Removing old vinyl lettering can be a challenge but here are a few tips. Begin by softening the area you’re working on with the aid of a heat gun, being careful not to apply too much heat or for too long. An X Acto knife with a flat #17 blade, or the wider #18, helps. Don’t push down with the blade or you may scratch the substrate. Just gently ease the tip of the blade under an edge of the old lettering and lift.

But once the lettering is removed, you’re only half done. Next comes what can be the messy task of removing the old adhesive. There are several adhesive removers on the market, but if you’ve used some of them, you’ve likely found out that many just make a big sticky mess.
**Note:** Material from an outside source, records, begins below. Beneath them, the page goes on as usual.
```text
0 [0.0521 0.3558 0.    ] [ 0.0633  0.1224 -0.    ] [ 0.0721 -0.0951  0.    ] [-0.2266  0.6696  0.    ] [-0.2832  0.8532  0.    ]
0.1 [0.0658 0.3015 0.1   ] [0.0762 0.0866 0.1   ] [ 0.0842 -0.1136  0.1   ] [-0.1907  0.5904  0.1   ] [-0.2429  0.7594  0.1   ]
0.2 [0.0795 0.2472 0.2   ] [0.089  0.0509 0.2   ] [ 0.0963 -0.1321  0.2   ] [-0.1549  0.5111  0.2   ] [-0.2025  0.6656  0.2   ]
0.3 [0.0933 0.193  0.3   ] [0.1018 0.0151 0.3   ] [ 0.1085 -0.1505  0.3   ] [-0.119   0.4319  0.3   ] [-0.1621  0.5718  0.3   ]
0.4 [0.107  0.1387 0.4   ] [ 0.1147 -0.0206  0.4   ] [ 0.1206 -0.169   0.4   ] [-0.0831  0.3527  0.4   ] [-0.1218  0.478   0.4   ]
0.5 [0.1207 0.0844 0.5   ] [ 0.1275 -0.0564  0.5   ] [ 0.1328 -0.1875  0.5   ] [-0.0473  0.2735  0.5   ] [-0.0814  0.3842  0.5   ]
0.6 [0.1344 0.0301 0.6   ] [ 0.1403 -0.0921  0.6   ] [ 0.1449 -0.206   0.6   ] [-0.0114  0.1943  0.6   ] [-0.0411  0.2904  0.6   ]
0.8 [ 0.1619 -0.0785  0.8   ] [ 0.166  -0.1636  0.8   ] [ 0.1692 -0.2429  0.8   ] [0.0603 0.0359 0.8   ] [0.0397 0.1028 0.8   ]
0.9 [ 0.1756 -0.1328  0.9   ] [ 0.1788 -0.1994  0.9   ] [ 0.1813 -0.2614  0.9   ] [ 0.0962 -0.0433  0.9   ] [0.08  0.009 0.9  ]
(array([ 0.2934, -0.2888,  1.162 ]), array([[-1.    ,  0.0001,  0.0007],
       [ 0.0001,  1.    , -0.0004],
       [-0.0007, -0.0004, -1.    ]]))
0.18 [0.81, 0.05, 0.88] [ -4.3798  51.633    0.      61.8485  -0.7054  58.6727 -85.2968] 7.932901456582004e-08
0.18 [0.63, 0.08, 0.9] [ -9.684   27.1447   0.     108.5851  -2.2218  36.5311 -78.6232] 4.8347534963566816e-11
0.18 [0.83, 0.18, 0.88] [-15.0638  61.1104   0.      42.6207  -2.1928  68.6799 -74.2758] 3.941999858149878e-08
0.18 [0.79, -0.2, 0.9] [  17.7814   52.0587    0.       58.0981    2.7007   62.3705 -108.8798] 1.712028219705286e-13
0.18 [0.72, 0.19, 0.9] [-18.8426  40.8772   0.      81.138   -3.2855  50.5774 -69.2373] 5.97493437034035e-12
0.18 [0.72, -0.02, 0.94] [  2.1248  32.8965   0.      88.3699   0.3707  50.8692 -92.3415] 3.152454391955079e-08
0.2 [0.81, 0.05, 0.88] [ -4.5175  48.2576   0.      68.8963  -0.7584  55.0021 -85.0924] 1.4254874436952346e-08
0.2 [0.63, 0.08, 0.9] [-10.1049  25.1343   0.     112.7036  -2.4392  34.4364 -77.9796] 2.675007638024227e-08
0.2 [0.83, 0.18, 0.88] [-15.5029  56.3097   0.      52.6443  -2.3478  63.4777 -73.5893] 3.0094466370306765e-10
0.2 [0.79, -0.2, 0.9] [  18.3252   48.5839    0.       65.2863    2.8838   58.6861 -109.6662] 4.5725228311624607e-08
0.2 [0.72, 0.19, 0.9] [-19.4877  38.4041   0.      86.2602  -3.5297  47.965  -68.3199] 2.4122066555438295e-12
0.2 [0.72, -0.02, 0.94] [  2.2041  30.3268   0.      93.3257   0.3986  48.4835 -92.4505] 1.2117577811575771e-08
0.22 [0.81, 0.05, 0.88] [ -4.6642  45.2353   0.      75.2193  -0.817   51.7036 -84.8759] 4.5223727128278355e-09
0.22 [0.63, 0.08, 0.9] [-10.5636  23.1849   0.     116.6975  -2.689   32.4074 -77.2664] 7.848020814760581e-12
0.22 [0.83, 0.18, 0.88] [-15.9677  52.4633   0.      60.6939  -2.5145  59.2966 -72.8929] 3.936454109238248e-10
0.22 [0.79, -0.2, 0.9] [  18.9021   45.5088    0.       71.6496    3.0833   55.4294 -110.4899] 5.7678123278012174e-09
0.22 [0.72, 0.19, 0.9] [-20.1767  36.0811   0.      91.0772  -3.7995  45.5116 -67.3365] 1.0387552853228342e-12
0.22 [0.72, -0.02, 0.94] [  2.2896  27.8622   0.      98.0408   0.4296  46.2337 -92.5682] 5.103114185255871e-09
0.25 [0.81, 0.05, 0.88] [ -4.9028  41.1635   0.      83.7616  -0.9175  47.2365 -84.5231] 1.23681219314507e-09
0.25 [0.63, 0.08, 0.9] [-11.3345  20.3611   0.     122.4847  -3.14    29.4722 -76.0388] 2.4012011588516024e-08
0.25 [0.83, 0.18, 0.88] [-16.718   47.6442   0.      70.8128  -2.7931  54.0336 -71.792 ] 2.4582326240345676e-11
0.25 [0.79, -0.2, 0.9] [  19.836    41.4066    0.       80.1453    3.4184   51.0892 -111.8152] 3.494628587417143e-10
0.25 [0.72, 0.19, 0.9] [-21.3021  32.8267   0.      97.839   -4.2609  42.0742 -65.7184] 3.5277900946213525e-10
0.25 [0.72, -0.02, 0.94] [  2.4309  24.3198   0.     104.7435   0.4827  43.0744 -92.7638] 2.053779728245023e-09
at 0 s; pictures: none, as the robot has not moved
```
Mineral Spirits and Isopropyl Alcohol

Mineral Spirits and Isopropyl Alcohol

So here’s my formula for an adhesive remover that really works. In a small container that you’ve labeled as such, mix a small amount in a 50-50 solution of mineral spirits and isopropyl alcohol. With a rag, lightly dampen the old adhesive and give it about 30 seconds to soak in. Then with a dry rag, simply erase the old adhesive. This may take a couple of repeats to get it all. The mineral spirits loosens the adhesive and the isopropyl alcohol keeps it from being a snotty mess.

Once you’ve got it all cleaned off, wipe the area with just the isopropyl alcohol to remove any traces of the mineral spirits.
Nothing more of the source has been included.